Nosologie
Tout petit déjà, je me suis passionné pour les nez. Cela tient, à ce que l'on m'a par la suite narré, aux circonstances particulières de ma naissance.
Peu après celle-ci, par un mois d'octobre si pluvieux et venteux qu'il en congestionnait les sinus de tous mes nouveaux camarades en ce pays depuis déjà plusieurs années, on s'attroupait autour de mon berceau. Chacun allait de son petit commentaire, louait le travail de la mère et son goût exquis ; il est vrai que j'avais alors belle allure, avec mes poumons vigoureux, mon teint rose à en faire pâlir un éléphant, mes petits membres potelés qui laissaient déjà présager d'une santé heureuse et d'une sagesse fortunée ; mais l'on s'extasiait surtout devant mon nez, puissant appendice s'il en fut, qui s'élevait de ma face avec une fraîcheur fripée, tel un majestueux pinacle, et surplombait distraitement l'intérêt de l'assemblée.
« Ah! » disait ma tante, un mouchoir à la main. « Voilà qui, plus tard, fera tourner la tête de ces demoiselles ; croyez-moi, rien de tel qu'un vaste attribut pour promptement amener le rouge à leurs joues! »
« Oh! » renchérit mon grand-père en tirant sur sa pipe. « Ce n'est pas tant de ce côté-là que je verrais son affaire! Avec un tel avantage, un flair si développé, soyez certain qu'il fera un négociant de commerce accompli, un véritable courtier d'assurances! »
« Permettez que je vous réconcilie tous deux », intervint mon frère aîné, un enfant frivole, et peu jaloux malgré ma supériorité précoce ; « en affirmant qu'il saura exceller dans cette discipline noble et certes profondément méritoire, qu'est la chasse aux bécasses. Voyez son air haut et son teint innocent : pour sûr qu'il saura, avec ce solide appeau, attirer l'oiseau jusque devant son nez! Ah!
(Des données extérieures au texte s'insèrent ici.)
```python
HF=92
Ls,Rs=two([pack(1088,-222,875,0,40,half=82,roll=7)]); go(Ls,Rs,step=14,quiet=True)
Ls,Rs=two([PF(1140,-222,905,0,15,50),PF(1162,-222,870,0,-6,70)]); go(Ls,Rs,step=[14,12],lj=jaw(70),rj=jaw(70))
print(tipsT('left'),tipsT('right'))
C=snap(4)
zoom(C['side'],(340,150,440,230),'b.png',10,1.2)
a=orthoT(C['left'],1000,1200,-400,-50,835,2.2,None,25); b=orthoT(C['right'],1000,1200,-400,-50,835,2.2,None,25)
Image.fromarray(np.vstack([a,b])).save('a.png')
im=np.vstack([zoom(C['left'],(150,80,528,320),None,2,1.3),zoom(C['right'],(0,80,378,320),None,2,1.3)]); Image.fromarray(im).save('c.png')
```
Que vous êtes adroite, ma mère, d'avoir offert un tel talent à la famille! »"
Et tout le monde riait, s'agglutinait et poussait des cris d'admiration devant ma destinée, que chacun arrangeait à son goût et imaginait au moins aussi grandiose que la sienne propre ; il ne devait pas surprendre, après tout, au milieu de tant de grandes existences, que naquît un jour un enfant portant sur la face le signe incontestable de sa filiation.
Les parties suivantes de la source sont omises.